L'annonce de la conclusion à la mi-septembre d'un protocole d'accord entre la NNPC, la société pétrolière nigériane, et le géant russe Gazprom suscite de nombreux commentaires inquiets tant en Europe qu'aux Etats-Unis. En prenant pied sur un territoire traditionnellement exploité par les compagnies occidentales, l'entreprise russe confirme sa vocation d'acteur mondial dans les secteurs des hydrocarbures, de l'amont à l'aval et tous produits confondus. Cette stratégie d'une compagnie russe déplaît souverainement à des opérateurs qui s'étaient habitués à avoir les coudées franches sur un marché important mais qui se caractérise par la vétusté des équipements de production et le peu de fiabilité de son réseau de canalisations.

La réaction des Européens, pourtant clients de longue date de Gazprom, s'explique par la crainte de voir les approvisionnements en gaz, notamment de l'Europe de l'Ouest, être majoritairement contrôlés par la société russe. Dans une posture directement héritée de la guerre froide, les Occidentaux surévaluent les capacités de nuisance éventuelle du partenaire russe. D'autre part, ils sous-estiment le fait que les revenus que les Russes tirent de leurs exportations d'hydrocarbures sont d'une importance capitale pour la reconstruction d'une économie encore convalescente. De leur côté, les Russes interprètent l'attitude occidentale comme la manifestation claire de la volonté de confiner leur pays dans un rôle subalterne et ne comprennent pas que le développement international de Gazprom puisse susciter une telle hostilité.

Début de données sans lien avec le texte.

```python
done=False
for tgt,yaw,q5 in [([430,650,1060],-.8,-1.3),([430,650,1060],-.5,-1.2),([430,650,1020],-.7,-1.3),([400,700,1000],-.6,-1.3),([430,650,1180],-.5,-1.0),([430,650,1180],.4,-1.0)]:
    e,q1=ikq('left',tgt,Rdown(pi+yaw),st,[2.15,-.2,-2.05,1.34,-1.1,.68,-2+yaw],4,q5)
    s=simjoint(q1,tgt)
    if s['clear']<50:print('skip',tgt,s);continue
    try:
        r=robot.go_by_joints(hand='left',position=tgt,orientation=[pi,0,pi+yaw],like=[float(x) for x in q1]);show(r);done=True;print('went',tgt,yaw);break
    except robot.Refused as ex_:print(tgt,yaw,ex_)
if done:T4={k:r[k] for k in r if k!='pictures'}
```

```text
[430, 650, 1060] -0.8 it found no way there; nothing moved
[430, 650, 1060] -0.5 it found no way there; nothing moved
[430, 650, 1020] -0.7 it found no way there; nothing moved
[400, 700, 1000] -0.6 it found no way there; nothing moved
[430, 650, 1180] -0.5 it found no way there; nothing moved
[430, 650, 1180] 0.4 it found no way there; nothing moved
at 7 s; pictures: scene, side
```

Les Nigérians, quant à eux, se félicitent de l'arrivée "d'un nouveau poisson dans l'aquarium", d'un compétiteur désireux de s'installer dans un pays dont le potentiel gazier notamment reste encore largement inexploité. La satisfaction nigériane s'explique davantage par le fait que le niveau d'insécurité dans la région du delta du Niger, où opèrent des sociétés occidentales, aurait plutôt tendance à décourager l'arrivée d'investissements additionnels pourtant indispensables au redressement d'une production à la baisse. L'entrée de Gazprom dans l'arène nigériane a pourtant le mérite de relancer le projet de gazoduc transsaharien vieux de plus de quinze ans, auquel l'Algérie, via Sonatrach, est associée. Ce pipeline d'une longueur de 4 300 kilomètres devrait transporter le gaz nigérian vers un port algérien afin de participer à l'approvisionnement d'un marché européen dont les besoins en énergie vont croissant.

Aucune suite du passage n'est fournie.